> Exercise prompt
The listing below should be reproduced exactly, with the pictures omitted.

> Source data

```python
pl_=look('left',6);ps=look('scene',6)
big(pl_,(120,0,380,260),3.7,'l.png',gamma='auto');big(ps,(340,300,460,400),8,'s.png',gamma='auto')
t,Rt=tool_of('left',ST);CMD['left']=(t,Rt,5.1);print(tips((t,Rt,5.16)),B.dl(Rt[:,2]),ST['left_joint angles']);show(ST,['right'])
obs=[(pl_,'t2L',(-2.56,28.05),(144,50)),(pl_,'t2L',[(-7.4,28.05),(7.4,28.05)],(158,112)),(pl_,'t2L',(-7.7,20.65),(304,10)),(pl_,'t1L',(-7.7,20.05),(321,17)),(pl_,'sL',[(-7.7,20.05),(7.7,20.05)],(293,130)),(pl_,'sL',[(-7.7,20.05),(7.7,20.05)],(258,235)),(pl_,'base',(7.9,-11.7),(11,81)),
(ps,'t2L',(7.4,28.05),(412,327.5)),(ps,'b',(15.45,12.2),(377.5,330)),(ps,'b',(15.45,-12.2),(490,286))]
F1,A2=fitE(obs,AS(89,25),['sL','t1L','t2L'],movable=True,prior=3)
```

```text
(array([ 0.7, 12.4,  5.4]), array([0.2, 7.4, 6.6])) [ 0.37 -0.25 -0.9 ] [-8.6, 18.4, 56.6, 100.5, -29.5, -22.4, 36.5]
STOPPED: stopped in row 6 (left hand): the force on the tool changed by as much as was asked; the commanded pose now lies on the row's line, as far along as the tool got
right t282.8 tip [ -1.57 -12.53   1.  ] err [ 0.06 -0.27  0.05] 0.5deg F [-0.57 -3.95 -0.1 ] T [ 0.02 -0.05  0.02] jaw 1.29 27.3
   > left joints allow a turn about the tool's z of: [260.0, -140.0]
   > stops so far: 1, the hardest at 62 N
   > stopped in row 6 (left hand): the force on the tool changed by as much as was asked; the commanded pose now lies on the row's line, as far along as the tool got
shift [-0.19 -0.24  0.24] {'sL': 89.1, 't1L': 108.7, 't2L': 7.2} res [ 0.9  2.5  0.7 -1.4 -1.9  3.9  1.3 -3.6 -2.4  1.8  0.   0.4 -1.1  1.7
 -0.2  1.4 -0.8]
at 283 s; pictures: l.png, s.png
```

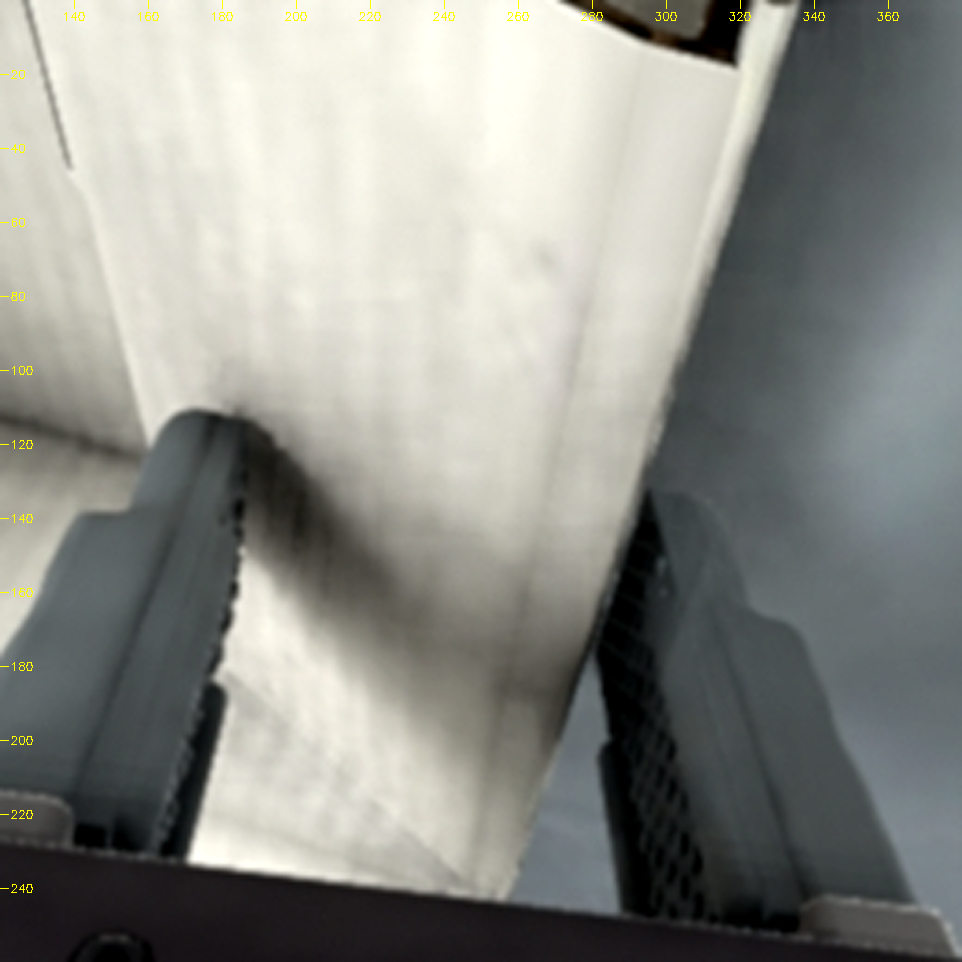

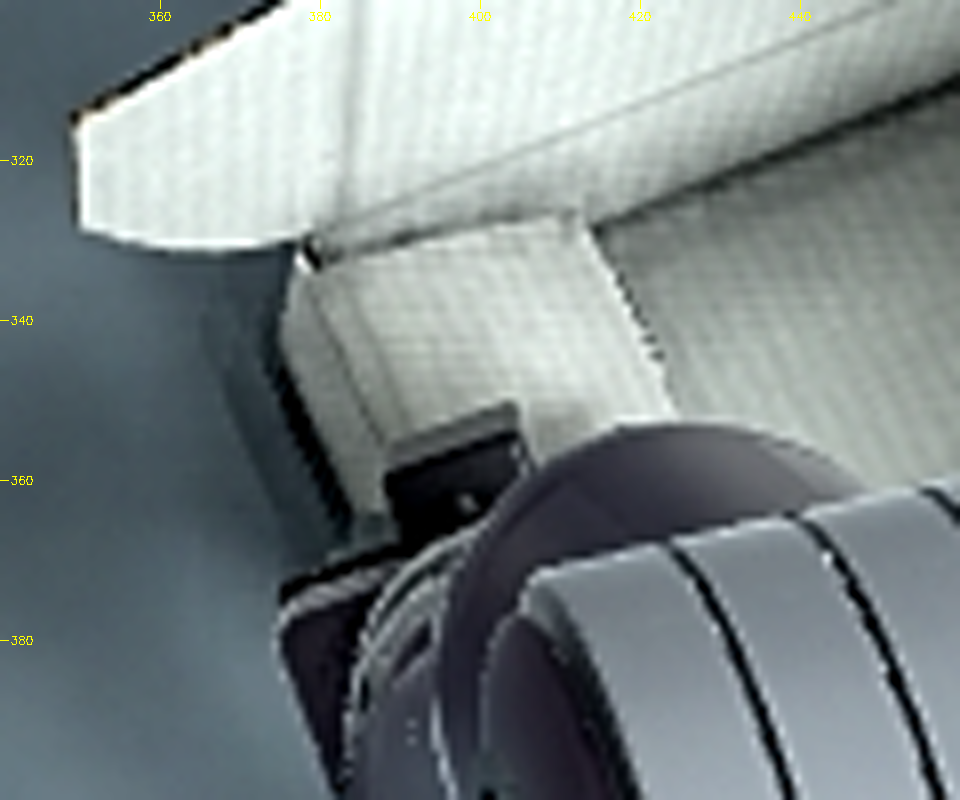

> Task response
```python
pl_=look('left',6);ps=look('scene',6)
big(pl_,(120,0,380,260),3.7,'l.png',gamma='auto');big(ps,(340,300,460,400),8,'s.png',gamma='auto')
t,Rt=tool_of('left',ST);CMD['left']=(t,Rt,5.1);print(tips((t,Rt,5.16)),B.dl(Rt[:,2]),ST['left_joint angles']);show(ST,['right'])
obs=[(pl_,'t2L',(-2.56,28.05),(144,50)),(pl_,'t2L',[(-7.4,28.05),(7.4,28.05)],(158,112)),(pl_,'t2L',(-7.7,20.65),(304,10)),(pl_,'t1L',(-7.7,20.05),(321,17)),(pl_,'sL',[(-7.7,20.05),(7.7,20.05)],(293,130)),(pl_,'sL',[(-7.7,20.05),(7.7,20.05)],(258,235)),(pl_,'base',(7.9,-11.7),(11,81)),
(ps,'t2L',(7.4,28.05),(412,327.5)),(ps,'b',(15.45,12.2),(377.5,330)),(ps,'b',(15.45,-12.2),(490,286))]
F1,A2=fitE(obs,AS(89,25),['sL','t1L','t2L'],movable=True,prior=3)
```

```text
(array([ 0.7, 12.4,  5.4]), array([0.2, 7.4, 6.6])) [ 0.37 -0.25 -0.9 ] [-8.6, 18.4, 56.6, 100.5, -29.5, -22.4, 36.5]
STOPPED: stopped in row 6 (left hand): the force on the tool changed by as much as was asked; the commanded pose now lies on the row's line, as far along as the tool got
right t282.8 tip [ -1.57 -12.53   1.  ] err [ 0.06 -0.27  0.05] 0.5deg F [-0.57 -3.95 -0.1 ] T [ 0.02 -0.05  0.02] jaw 1.29 27.3
   > left joints allow a turn about the tool's z of: [260.0, -140.0]
   > stops so far: 1, the hardest at 62 N
   > stopped in row 6 (left hand): the force on the tool changed by as much as was asked; the commanded pose now lies on the row's line, as far along as the tool got
shift [-0.19 -0.24  0.24] {'sL': 89.1, 't1L': 108.7, 't2L': 7.2} res [ 0.9  2.5  0.7 -1.4 -1.9  3.9  1.3 -3.6 -2.4  1.8  0.   0.4 -1.1  1.7
 -0.2  1.4 -0.8]
at 283 s; pictures: l.png, s.png
```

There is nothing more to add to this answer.